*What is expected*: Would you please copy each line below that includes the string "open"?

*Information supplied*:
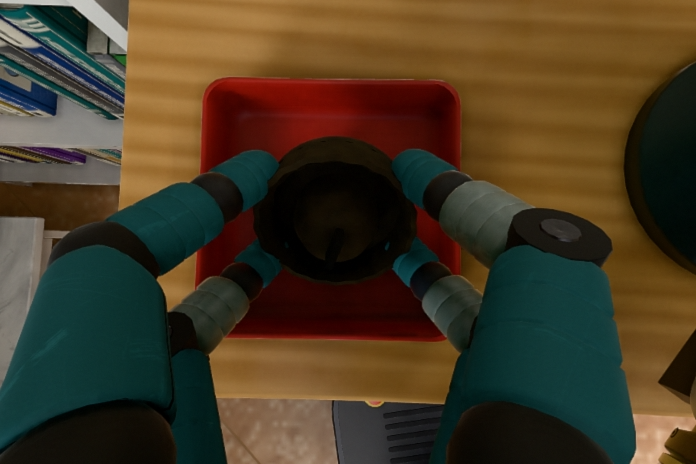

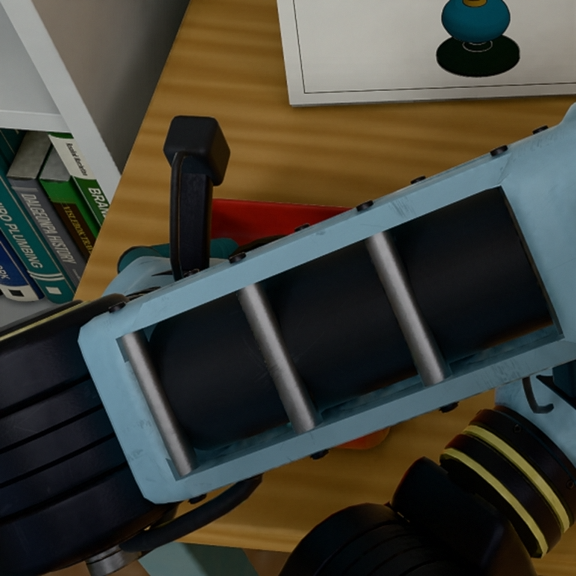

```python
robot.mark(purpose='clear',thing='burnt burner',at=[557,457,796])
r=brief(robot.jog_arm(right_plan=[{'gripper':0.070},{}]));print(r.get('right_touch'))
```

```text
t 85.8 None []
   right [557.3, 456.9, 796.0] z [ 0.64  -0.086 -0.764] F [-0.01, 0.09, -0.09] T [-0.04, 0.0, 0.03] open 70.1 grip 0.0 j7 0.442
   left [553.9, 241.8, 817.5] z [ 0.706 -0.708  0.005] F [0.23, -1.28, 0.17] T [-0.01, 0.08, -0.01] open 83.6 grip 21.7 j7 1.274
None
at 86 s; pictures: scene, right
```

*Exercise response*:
   right [557.3, 456.9, 796.0] z [ 0.64  -0.086 -0.764] F [-0.01, 0.09, -0.09] T [-0.04, 0.0, 0.03] open 70.1 grip 0.0 j7 0.442
   left [553.9, 241.8, 817.5] z [ 0.706 -0.708  0.005] F [0.23, -1.28, 0.17] T [-0.01, 0.08, -0.01] open 83.6 grip 21.7 j7 1.274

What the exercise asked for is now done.